The thread running through this issue of Catalyst is, to quote Frantz Fanon, the “pitfalls of national consciousness.” Fanon had in mind the elite nationalism that so many intellectuals gravitated toward in the era of decolonization, which he correctly viewed as an obstacle to genuine social emancipation. In substituting the fictive notion of a national community in place of a popular class project, this ideology served the aspirations of an emerging domestic elite, which, while happy to oust the colonial masters, did so mainly in the hope of taking power for itself. It was a conservative brand of nationalism that substituted the language of community for that of class.
In the American left today, this orientation lives on as “identity politics” — a politics ostensibly committed to liberation but in fact limited to the interests of elites within the dominated groups. The main difference between the earlier form of national consciousness and the current identitarian tendency is that, today, the elite ideology has a stronger hold on the political left. In earlier decades, identity politics had to contend with a socialist current that was not only organized but had a mass base in subaltern classes. That is not the case today, and it has enabled the elite brand of identity politics to have a more pervasive influence on progressive politics.
There is no more conspicuous example of the change in left intellectual culture than the interpretation of Fanon himself. This acerbic critic of cultural nationalism and race reductionism has been turned into an icon of those very phenomena. When Fanon wrote his key works at the time of the Algerian liberation struggle, it was uncontroversial that he criticized European colonialism not simply as a colonial subject but as a socialist. As Bashir Abu-Manneh shows in his essay on Fanon’s The Wretched of the Earth, by the end of the century, Fanon had been reduced to being an advocate of violence and an abstract “colonial” identity. His biting critique of the indigenous elites, of cultural nationalism, and of a narrow race consciousness had largely been erased by a “quite willful misreading” propagated by theorists from postcolonial studies.
Abu-Manneh’s essay goes a long way toward excavating Fanon’s class politics and restoring it to its rightful place in Fanon’s work. In so doing, Abu-Manneh shows that the West Indian socialist remains highly relevant, as a critic of the very trends that are so powerful within today’s Left. As Fanon argued, what was damaging about the nationalism of his time was not its displacement of class by a focus on the nation, but rather how it interpreted the nation. The latter was conceptualized so that it became a proxy for domestic ruling classes, leaving out the needs and aspirations of the laboring classes. Hence, what was at stake was two competing visions of the “nation” — one that identified it with the elites seeking to simply take the place of the colonial overlords, and the other that identified it with the laboring masses.
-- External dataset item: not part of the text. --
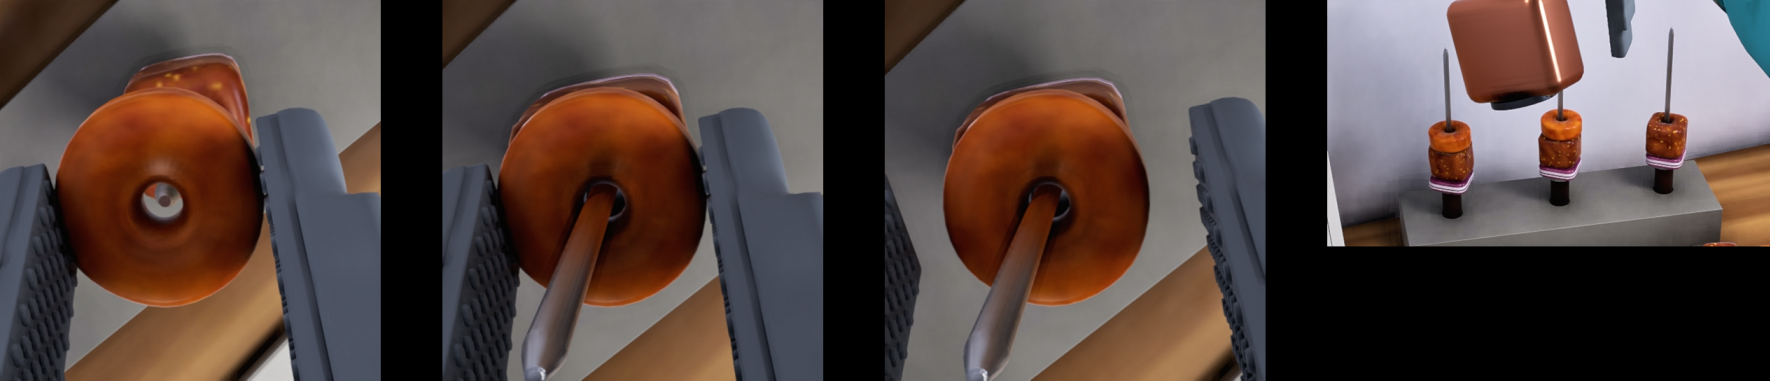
This is, of course, the very debate that is unfolding on the Left today and that makes Fanon our contemporary.
In the colonial world, one of the central social bases of nationalist politics was the state functionaries and urban educated elites. So, too, in the United States today, it is the salaried middle classes and educated professionals. Benjamin Y. Fong and Melissa Naschek undertake a subtle analysis of the massive growth of these strata through NGOism over the past half century, of their links to the corporate community, and, most important, of the peculiar political culture that is generated within their ranks — a culture that obsessively invokes the language of empowerment, community, marginality, and justice, but that carefully avoids a confrontation with real power. Fong and Naschek trace the evolution of this “third sector” and make a powerful argument for why its primary function is ideological: to deploy the language of empowerment and transformation while obscuring both the real fount of power in capitalism and the strategies to challenge it.
The bizarre marriage of radical-sounding rhetoric and the interests of the middle class was on display in a recent event at an elite American college. As Catherine Liu explains, a black student was questioned by staff about her presence in a closed building, an action that evoked such outrage on her part that she accused those involved (and some not involved) of racism. The staff were not only punished but publicly humiliated, with the college president leading the charge. A subsequent investigation found no evidence of wrongdoing, but it was too late. The damage was done.
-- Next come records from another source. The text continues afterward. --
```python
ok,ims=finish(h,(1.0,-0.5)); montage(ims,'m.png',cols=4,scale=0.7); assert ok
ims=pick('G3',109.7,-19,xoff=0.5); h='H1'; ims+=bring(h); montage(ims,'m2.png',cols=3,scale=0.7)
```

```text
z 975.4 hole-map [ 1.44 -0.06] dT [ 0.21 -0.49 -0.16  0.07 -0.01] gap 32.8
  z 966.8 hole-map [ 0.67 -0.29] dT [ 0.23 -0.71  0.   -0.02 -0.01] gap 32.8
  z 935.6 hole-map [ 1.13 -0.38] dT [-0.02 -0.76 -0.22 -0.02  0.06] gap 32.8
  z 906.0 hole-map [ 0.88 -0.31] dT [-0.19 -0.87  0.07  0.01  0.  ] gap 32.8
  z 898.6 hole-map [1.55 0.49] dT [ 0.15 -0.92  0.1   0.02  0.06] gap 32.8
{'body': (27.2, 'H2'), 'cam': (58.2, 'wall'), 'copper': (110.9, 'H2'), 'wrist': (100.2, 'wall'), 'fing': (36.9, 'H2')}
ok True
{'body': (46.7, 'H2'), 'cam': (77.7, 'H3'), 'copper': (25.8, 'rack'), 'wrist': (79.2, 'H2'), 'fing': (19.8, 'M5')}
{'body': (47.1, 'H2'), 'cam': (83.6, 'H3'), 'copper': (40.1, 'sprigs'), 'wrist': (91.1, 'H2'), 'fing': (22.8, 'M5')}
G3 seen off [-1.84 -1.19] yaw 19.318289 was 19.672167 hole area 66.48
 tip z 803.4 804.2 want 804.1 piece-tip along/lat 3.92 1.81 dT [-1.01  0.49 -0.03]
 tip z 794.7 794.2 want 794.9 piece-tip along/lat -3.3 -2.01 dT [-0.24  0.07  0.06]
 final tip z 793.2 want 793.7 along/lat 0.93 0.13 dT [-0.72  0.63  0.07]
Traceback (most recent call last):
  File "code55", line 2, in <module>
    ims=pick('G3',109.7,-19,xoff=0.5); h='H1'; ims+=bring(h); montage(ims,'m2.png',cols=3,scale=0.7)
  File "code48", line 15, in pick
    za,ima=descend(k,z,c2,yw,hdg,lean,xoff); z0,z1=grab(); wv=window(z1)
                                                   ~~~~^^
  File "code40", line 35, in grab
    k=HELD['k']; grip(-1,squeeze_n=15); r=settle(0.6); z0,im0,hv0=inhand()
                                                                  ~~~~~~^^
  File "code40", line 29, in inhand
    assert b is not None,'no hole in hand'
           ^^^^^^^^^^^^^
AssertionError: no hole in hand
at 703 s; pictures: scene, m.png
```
The event is significant in that it offers a window into how these elite spaces, which train and socialize their students to enter the ranks of the American upper class, much as they did in earlier decades, now utilize the language of identity and marginality to pursue the same narrow class agenda they always have. But while they were more forthright in their social mission before, today, they drape it in the language of an ostensibly emancipatory commitment. After the episode was covered by the New York Times, the journalist Ryan Grim, one of the few voices of sanity, made the telling observation that, whereas in earlier times the Left would have come to the defense of these workers, now it stood silent at best, and more frequently joined in with the public shaming. But then, this should not be entirely surprising, for this political culture is precisely what an elite-dominated “national consciousness” amounts to: the creation of a social identity around the very specific worldview — the class culture — of dominant groups.
These are the strata that still overwhelmingly populate the ranks of the contemporary left, and until socialists find a different anchor and embed themselves within the class they claim to be fighting for and alongside, they will continue to be a sideshow on the political scene.